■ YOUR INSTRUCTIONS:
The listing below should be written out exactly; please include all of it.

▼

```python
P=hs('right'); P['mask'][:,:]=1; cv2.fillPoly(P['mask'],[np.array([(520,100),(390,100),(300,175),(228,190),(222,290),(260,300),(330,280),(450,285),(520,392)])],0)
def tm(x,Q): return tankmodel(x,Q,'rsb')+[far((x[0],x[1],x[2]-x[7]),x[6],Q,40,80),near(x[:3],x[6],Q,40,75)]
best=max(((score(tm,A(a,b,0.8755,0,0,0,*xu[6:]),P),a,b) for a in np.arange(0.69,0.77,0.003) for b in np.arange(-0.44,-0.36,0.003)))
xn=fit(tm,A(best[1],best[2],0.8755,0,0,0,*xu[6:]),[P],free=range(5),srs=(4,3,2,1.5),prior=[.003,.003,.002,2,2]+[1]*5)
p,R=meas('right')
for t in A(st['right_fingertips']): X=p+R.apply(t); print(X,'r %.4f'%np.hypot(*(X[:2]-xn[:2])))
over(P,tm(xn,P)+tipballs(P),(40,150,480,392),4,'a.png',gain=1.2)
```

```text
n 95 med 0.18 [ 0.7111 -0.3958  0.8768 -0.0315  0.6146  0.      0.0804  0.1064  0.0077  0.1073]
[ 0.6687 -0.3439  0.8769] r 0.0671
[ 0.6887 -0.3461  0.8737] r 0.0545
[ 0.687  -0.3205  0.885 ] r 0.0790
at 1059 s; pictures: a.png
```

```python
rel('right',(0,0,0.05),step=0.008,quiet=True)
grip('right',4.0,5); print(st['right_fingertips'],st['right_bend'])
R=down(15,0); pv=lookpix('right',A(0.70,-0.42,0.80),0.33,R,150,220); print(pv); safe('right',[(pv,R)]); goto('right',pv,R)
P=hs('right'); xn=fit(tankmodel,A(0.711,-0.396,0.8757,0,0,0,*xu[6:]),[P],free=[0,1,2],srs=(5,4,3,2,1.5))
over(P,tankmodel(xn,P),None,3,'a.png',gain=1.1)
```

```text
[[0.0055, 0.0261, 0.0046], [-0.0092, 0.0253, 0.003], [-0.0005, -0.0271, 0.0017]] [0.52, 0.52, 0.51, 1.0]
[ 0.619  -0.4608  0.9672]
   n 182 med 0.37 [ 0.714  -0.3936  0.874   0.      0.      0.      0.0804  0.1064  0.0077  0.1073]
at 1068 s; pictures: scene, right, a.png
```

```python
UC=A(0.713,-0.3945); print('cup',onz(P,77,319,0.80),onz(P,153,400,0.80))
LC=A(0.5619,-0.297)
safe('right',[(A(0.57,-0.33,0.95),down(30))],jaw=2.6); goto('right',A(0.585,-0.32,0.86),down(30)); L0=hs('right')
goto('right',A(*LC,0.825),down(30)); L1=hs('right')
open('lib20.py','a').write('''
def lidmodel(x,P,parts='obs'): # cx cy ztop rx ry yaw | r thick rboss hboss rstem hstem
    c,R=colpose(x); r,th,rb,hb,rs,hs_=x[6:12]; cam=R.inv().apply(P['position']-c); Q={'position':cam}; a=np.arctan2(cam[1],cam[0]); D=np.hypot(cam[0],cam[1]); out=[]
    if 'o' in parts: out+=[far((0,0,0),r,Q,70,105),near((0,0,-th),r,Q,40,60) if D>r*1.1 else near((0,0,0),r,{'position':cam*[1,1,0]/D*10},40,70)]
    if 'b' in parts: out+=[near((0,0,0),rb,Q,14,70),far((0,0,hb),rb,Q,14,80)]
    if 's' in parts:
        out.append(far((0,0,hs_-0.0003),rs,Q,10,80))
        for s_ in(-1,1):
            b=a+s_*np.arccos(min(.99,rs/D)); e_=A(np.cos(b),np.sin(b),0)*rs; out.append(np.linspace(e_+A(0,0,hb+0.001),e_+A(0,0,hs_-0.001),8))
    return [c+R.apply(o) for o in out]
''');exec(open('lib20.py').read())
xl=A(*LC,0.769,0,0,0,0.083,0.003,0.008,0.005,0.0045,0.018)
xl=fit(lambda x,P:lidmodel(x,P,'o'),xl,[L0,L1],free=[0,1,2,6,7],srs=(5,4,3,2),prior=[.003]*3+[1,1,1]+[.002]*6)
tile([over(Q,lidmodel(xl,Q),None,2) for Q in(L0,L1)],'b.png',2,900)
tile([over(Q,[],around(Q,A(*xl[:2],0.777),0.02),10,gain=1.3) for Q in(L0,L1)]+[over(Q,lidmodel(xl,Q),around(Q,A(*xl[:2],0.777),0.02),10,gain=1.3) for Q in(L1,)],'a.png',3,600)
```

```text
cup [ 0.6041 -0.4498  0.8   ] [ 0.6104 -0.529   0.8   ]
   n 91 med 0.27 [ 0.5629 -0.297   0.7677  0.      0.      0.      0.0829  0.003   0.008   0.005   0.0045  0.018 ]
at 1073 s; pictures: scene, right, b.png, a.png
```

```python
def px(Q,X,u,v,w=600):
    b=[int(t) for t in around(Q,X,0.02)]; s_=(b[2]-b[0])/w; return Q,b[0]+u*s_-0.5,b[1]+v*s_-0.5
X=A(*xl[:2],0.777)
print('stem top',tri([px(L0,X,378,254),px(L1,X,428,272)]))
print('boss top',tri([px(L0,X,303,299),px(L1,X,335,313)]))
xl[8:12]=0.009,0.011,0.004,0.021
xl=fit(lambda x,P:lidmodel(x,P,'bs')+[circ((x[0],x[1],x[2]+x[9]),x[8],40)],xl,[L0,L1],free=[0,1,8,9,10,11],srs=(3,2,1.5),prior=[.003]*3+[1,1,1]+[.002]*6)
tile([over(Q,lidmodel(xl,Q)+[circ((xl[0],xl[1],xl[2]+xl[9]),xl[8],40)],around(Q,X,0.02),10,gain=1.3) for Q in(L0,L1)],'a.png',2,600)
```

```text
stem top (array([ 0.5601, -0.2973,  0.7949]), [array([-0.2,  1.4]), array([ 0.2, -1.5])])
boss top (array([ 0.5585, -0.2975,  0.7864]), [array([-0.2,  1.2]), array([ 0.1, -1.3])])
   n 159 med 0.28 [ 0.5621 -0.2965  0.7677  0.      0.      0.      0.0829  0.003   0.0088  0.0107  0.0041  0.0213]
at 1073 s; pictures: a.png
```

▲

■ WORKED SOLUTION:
```python
P=hs('right'); P['mask'][:,:]=1; cv2.fillPoly(P['mask'],[np.array([(520,100),(390,100),(300,175),(228,190),(222,290),(260,300),(330,280),(450,285),(520,392)])],0)
def tm(x,Q): return tankmodel(x,Q,'rsb')+[far((x[0],x[1],x[2]-x[7]),x[6],Q,40,80),near(x[:3],x[6],Q,40,75)]
best=max(((score(tm,A(a,b,0.8755,0,0,0,*xu[6:]),P),a,b) for a in np.arange(0.69,0.77,0.003) for b in np.arange(-0.44,-0.36,0.003)))
xn=fit(tm,A(best[1],best[2],0.8755,0,0,0,*xu[6:]),[P],free=range(5),srs=(4,3,2,1.5),prior=[.003,.003,.002,2,2]+[1]*5)
p,R=meas('right')
for t in A(st['right_fingertips']): X=p+R.apply(t); print(X,'r %.4f'%np.hypot(*(X[:2]-xn[:2])))
over(P,tm(xn,P)+tipballs(P),(40,150,480,392),4,'a.png',gain=1.2)
```

```text
n 95 med 0.18 [ 0.7111 -0.3958  0.8768 -0.0315  0.6146  0.      0.0804  0.1064  0.0077  0.1073]
[ 0.6687 -0.3439  0.8769] r 0.0671
[ 0.6887 -0.3461  0.8737] r 0.0545
[ 0.687  -0.3205  0.885 ] r 0.0790
at 1059 s; pictures: a.png
```

```python
rel('right',(0,0,0.05),step=0.008,quiet=True)
grip('right',4.0,5); print(st['right_fingertips'],st['right_bend'])
R=down(15,0); pv=lookpix('right',A(0.70,-0.42,0.80),0.33,R,150,220); print(pv); safe('right',[(pv,R)]); goto('right',pv,R)
P=hs('right'); xn=fit(tankmodel,A(0.711,-0.396,0.8757,0,0,0,*xu[6:]),[P],free=[0,1,2],srs=(5,4,3,2,1.5))
over(P,tankmodel(xn,P),None,3,'a.png',gain=1.1)
```

```text
[[0.0055, 0.0261, 0.0046], [-0.0092, 0.0253, 0.003], [-0.0005, -0.0271, 0.0017]] [0.52, 0.52, 0.51, 1.0]
[ 0.619  -0.4608  0.9672]
   n 182 med 0.37 [ 0.714  -0.3936  0.874   0.      0.      0.      0.0804  0.1064  0.0077  0.1073]
at 1068 s; pictures: scene, right, a.png
```

```python
UC=A(0.713,-0.3945); print('cup',onz(P,77,319,0.80),onz(P,153,400,0.80))
LC=A(0.5619,-0.297)
safe('right',[(A(0.57,-0.33,0.95),down(30))],jaw=2.6); goto('right',A(0.585,-0.32,0.86),down(30)); L0=hs('right')
goto('right',A(*LC,0.825),down(30)); L1=hs('right')
open('lib20.py','a').write('''
def lidmodel(x,P,parts='obs'): # cx cy ztop rx ry yaw | r thick rboss hboss rstem hstem
    c,R=colpose(x); r,th,rb,hb,rs,hs_=x[6:12]; cam=R.inv().apply(P['position']-c); Q={'position':cam}; a=np.arctan2(cam[1],cam[0]); D=np.hypot(cam[0],cam[1]); out=[]
    if 'o' in parts: out+=[far((0,0,0),r,Q,70,105),near((0,0,-th),r,Q,40,60) if D>r*1.1 else near((0,0,0),r,{'position':cam*[1,1,0]/D*10},40,70)]
    if 'b' in parts: out+=[near((0,0,0),rb,Q,14,70),far((0,0,hb),rb,Q,14,80)]
    if 's' in parts:
        out.append(far((0,0,hs_-0.0003),rs,Q,10,80))
        for s_ in(-1,1):
            b=a+s_*np.arccos(min(.99,rs/D)); e_=A(np.cos(b),np.sin(b),0)*rs; out.append(np.linspace(e_+A(0,0,hb+0.001),e_+A(0,0,hs_-0.001),8))
    return [c+R.apply(o) for o in out]
''');exec(open('lib20.py').read())
xl=A(*LC,0.769,0,0,0,0.083,0.003,0.008,0.005,0.0045,0.018)
xl=fit(lambda x,P:lidmodel(x,P,'o'),xl,[L0,L1],free=[0,1,2,6,7],srs=(5,4,3,2),prior=[.003]*3+[1,1,1]+[.002]*6)
tile([over(Q,lidmodel(xl,Q),None,2) for Q in(L0,L1)],'b.png',2,900)
tile([over(Q,[],around(Q,A(*xl[:2],0.777),0.02),10,gain=1.3) for Q in(L0,L1)]+[over(Q,lidmodel(xl,Q),around(Q,A(*xl[:2],0.777),0.02),10,gain=1.3) for Q in(L1,)],'a.png',3,600)
```

```text
cup [ 0.6041 -0.4498  0.8   ] [ 0.6104 -0.529   0.8   ]
   n 91 med 0.27 [ 0.5629 -0.297   0.7677  0.      0.      0.      0.0829  0.003   0.008   0.005   0.0045  0.018 ]
at 1073 s; pictures: scene, right, b.png, a.png
```

```python
def px(Q,X,u,v,w=600):
    b=[int(t) for t in around(Q,X,0.02)]; s_=(b[2]-b[0])/w; return Q,b[0]+u*s_-0.5,b[1]+v*s_-0.5
X=A(*xl[:2],0.777)
print('stem top',tri([px(L0,X,378,254),px(L1,X,428,272)]))
print('boss top',tri([px(L0,X,303,299),px(L1,X,335,313)]))
xl[8:12]=0.009,0.011,0.004,0.021
xl=fit(lambda x,P:lidmodel(x,P,'bs')+[circ((x[0],x[1],x[2]+x[9]),x[8],40)],xl,[L0,L1],free=[0,1,8,9,10,11],srs=(3,2,1.5),prior=[.003]*3+[1,1,1]+[.002]*6)
tile([over(Q,lidmodel(xl,Q)+[circ((xl[0],xl[1],xl[2]+xl[9]),xl[8],40)],around(Q,X,0.02),10,gain=1.3) for Q in(L0,L1)],'a.png',2,600)
```

```text
stem top (array([ 0.5601, -0.2973,  0.7949]), [array([-0.2,  1.4]), array([ 0.2, -1.5])])
boss top (array([ 0.5585, -0.2975,  0.7864]), [array([-0.2,  1.2]), array([ 0.1, -1.3])])
   n 159 med 0.28 [ 0.5621 -0.2965  0.7677  0.      0.      0.      0.0829  0.003   0.0088  0.0107  0.0041  0.0213]
at 1073 s; pictures: a.png
```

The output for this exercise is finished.